Man kann sich vorstellen, mit welch peinlichen Empfindungen ich vor Io-Fagòr, Io-Rasa und die ganze Hausgemeinschaft hintrat, um Rechenschaft über meinen gescheiterten Versuch abzulegen, Lala heimzulocken. Selbst mein Vergil war ganz bestürzt darüber, in welche schwierige Situation ich dadurch geraten war, daß er mich aus dem Alphabet gestochen hatte. Da hatte der wirkliche Vergil seinen Schutzbefohlenen in weit geringere Schwierigkeiten gestürzt, blieb derselbe doch bis auf ein wenig Mitleid völlig ungeschoren von den Kalamitäten der Hölle, die er bereiste. Dante beobachtete die grausamst berühmten Episoden immer schön von außen und wurde in keinerlei Konflikt persönlich hineingezogen, was vielleicht damit zu tun hat, daß er sich als einziger Lebendiger unter lauter Toten bewegte, während bei mir die Sache gerade umgekehrt war. Freilich, es gehörte das gewaltige Dichtergenie einer gewaltigen Epoche dazu, aus einer puren »Besichtigung« ohne persönliche Einverwobenheit, ohne Intrige, Verwicklung, Erotik und andere Rücksichten auf das mehr oder weniger lesende Publikum den millennaren Bestseller der »Göttlichen Komödie« zu schaffen und noch dazu in demantenen Terzinen. Versuche das heute einer.

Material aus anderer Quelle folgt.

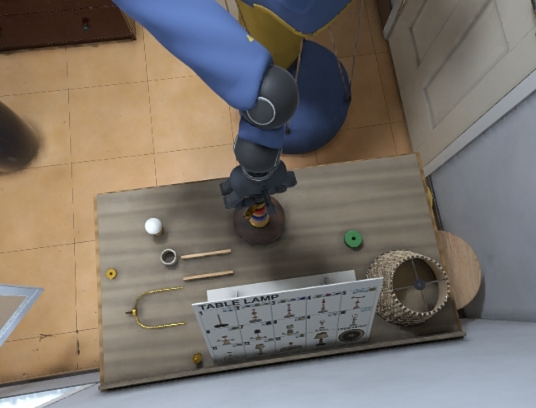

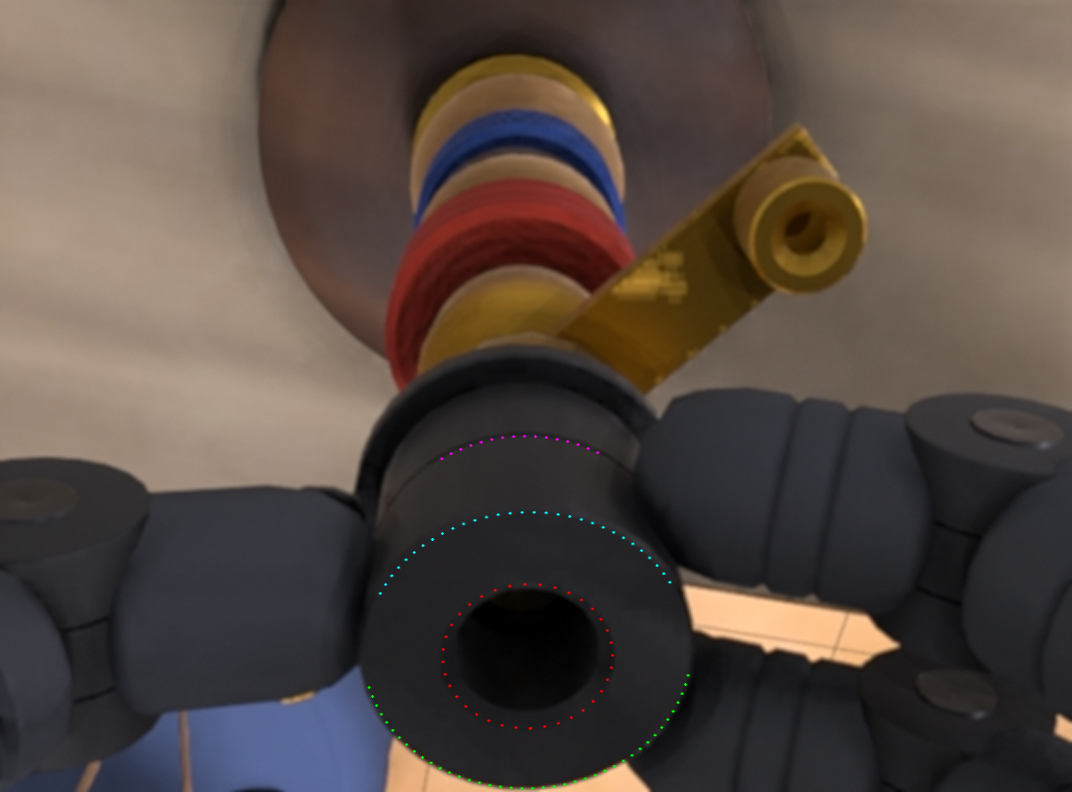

Das Merkwürdigste war: Die Ahnfrau hatte nicht geschwatzt. Lalas Eltern schienen nichts von dem nächtlichen Besuch ihrer Tochter in meinem Zimmer zu wissen, oder sie gaben vor, nichts zu wissen. Die Diskretion von GR3 erfüllte mich mit unangenehmen Empfindungen. Es war mir nicht wohl zumute bei dem Gedanken, mit ihr ein Geheimnis zu teilen. Ich gab daher, soviel Überwindung es mich auch kostete, Lalas nächtlichen Besuch in meinem Zimmer preis, ohne freilich meine Aufrichtigkeit zu weit zu treiben. Ich verschwieg selbstverständlich Lalas Antrag und meine eigene Verliebtheit, was mir niemand verdenken kann, und sprach nur von des Mädchens Wunsch, ihr als Begleiter in den Dschungel zu dienen. Von der Schuld allerdings, nächtens nicht sogleich Lärm geschlagen zu haben, konnte ich mich nicht reinwaschen. Niemand aber beschuldigte mich, denn schon im unüberwindlichen Begehren Lalas nach dem Dschungel lag das entscheidende Faktum. Für die Astromentalen war ja inneres Streben und äußere Verwirklichung so gut wie ein und dasselbe. Wie vortrefflich erging es uns dahingegen im zwanzigsten Jahrhundert, wo zwischen Wunsch und Erfüllung nur die spärlichsten Verkehrsmittel unterwegs waren, wo einem Meer von innerem Streben nur einige Tropfen von Verwirklichung entsprachen, und wo man sich selbst und alle andern himalajahoch beschwindeln konnte, ohne von der eigenen und der allgemeinen Hellsichtigkeit durchschaut zu werden.
Ich hatte keinen Gradmesser dafür, wieviel nach meiner Darstellung die Hausgenossen von der ganzen Wahrheit wußten. In den wenigen Minuten aber, die wir allein waren, eröffnete ich diese ganze Wahrheit meinem Freunde B.H. Er sah mich zuerst entsetzt an, dann aber dankte er mir und meinte, ich hätte den Anfängen der Menschheit noch viel mehr Schande bereiten können. Der familiäre Teil des Rechenschaftsberichtes nahm nur wenige Minuten in Anspruch. Es handelte sich um Größeres und Schrecklicheres. Man brach unverzüglich auf. Ich hatte kaum Zeit, irgendeinen Saft aus einem Kristallbecher herunterzustürzen.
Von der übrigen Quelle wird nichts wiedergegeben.